Ansa
News
Renzi, tra trucchi e realtà

E se fosse tutto un trucco? E se invece non lo fosse? L’accostamento è immediato, la percezione netta. Matteo Renzi è un battitore d’asta, un venditore di cocci. Ma al di là dello show, potrebbe perfino riservare qualche sorpresa di buona svolta, per esempio sul lavoro. Per esempio, sull’inversione della tendenza a aumentare le tasse invece di toccare la spesa pubblica. Lo vedremo. 

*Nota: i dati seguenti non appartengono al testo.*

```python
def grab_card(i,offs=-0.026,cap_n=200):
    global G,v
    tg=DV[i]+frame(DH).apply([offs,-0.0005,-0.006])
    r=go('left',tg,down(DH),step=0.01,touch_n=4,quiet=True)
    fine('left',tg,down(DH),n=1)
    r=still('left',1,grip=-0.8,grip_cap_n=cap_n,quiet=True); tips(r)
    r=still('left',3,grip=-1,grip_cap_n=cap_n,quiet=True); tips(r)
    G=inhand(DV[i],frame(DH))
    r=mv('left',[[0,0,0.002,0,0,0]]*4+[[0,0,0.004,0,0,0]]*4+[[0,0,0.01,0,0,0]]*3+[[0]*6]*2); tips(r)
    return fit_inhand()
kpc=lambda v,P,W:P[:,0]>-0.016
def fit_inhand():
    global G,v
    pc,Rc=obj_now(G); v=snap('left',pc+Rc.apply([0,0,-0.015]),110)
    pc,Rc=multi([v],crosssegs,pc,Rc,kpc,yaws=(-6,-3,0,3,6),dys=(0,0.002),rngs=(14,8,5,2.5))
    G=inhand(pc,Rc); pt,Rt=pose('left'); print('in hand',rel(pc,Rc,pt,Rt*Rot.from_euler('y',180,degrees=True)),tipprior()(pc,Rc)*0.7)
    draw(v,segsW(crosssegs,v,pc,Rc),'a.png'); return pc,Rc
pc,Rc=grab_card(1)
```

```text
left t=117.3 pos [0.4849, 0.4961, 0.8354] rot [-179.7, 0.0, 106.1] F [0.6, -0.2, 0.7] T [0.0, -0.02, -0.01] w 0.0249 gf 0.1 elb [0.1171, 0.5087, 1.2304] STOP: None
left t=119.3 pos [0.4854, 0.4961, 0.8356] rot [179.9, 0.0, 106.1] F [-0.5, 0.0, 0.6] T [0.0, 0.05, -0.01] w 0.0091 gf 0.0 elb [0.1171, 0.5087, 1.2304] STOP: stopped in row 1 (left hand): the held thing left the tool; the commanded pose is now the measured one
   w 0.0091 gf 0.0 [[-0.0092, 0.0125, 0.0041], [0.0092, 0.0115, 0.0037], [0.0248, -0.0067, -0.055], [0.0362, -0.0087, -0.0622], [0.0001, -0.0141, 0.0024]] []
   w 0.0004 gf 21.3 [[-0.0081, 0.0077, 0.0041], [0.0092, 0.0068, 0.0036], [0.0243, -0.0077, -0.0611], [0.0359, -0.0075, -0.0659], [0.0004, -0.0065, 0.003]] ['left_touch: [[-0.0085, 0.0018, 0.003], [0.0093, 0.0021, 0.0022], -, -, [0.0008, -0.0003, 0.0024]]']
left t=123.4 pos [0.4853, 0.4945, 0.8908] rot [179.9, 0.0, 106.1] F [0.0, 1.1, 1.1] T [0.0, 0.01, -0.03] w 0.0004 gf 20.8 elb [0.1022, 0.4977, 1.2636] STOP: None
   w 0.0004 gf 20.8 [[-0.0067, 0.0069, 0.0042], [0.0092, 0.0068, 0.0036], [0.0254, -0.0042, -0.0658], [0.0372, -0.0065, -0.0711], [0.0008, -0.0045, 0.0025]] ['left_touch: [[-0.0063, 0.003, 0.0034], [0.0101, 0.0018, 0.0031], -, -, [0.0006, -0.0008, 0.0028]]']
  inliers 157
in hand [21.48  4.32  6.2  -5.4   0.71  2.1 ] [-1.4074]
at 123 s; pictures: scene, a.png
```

Renzi parla dal podio di Palazzo Chigi illustrando la sua prima manovra. A specchio, nella diretta televisiva, appaiono le slide con figurine, disegni e numeri tutti per approssimazione (o approssimativi?). Roba da banchi di scuola e presentazioni in power point. Davanti a me, penso, temo, c’è un imbonitore.

Renzi scandisce annunci uno dopo l’altro, con una sapiente escalation di toni e timbri, cominciando con le misure di cui “non” si è parlato nel Consiglio dei ministri per giungere pian piano, in un dosaggio accurato della suspense, al piatto forte: 10 miliardi di sgravi fiscali per 10 milioni di italiani, pari a 1000 euro netti (centesimo più, centesimo meno) l’anno per chi guadagna fino a 1500 euro al mese. Quasi una tredicesima. E su quell’annuncio l’immagine che lo raffigura è un carrello della spesa con ortaggi e scatolame. Altre figure per bambini: un pesciolino rosso in un vaso, un centometrista ai blocchi di partenza, due imbianchini intenti a riverniciare una facciata… 

Sorride ogni tanto, Renzi, e non so se sorride perché gli piace piacere o perché la prima regola della buona comunicazione (come ha insegnato Silvio Berlusconi) è quella di sorridere sempre, anche quando devi dire cose che sai che non saranno divertenti. E tanto più devi sorridere se sai che quel che dici è un azzardo.

In piccolo, leggo che la copertura del taglio del 10 per cento dell’Irap per le imprese arriverà da un aumento dal 20 al 26 per cento sulle rendite finanziarie. Una tassa per alleviarne un’altra. C’è un mix preoccupante di promesse allo stato puro, di misure che dovranno esser definite da successivi provvedimenti per il momento contenute in una relazione (approvata) del presidente del Consiglio al Cdm, infine di decreti e disegni di legge su aspetti specifici. Miscellanea che ben s’accorda con l’asta renziana (a proposito, c’è pure quella, un’asta su e-bay di 100 auto blu, ma tutti sanno che il grosso del parco auto di palazzo è costituito da auto a nolo e quelle di proprietà sono le più vecchie e scassate).

Eppure. Quando dopo Renzi sento parlare il ministro del Lavoro, Giuliano Poletti, mi sovviene il sospetto che qualcosa possa davvero cambiare in questo paese ingessato, precipitato dalla riforma Fornero nel buio di un mercato del lavoro surreale. Bello, per esempio, il principio che chi riceve dalla comunità, in qualche modo alla comunità debba poi restituire. Una rivoluzione copernicana del principio della pubblica assistenza. Anche i sussidi, gli ammortizzatori, si devono guadagnare. La ricerca del lavoro deve veder complici e collaborativi lo Stato e il disoccupato. Nessuno può più adagiarsi, fare il bamboccione, aspettarsi la manna dal cielo. 

Ma, doccia scozzese, riflettendo anche su ciò che Renzi ha deciso di “non” fare, mi tornano le perplessità. Per esempio, ha scelto di non guardare in faccia il dramma dei non-dipendenti e non-garantiti. Il calvario di partite IVA, lavoratori autonomi e piccoli imprenditori che si vedono scivolare sotto il naso quei dieci miliardi di cuccagna senza potervi attingere. 

Il dubbio che mi resta è quello che ho provato all’inizio: Renzi salverà l’Italia, ci farà uscire dalla palude, farà ciò che è umanamente possibile per invertire il corso di una storia che ci sta condannando all’irrilevanza e al declino, oppure sta raggirando e ipnotizzando me e tanti come me che gli hanno concesso un credito di fiducia e in qualche mese si risveglieranno dal sogno?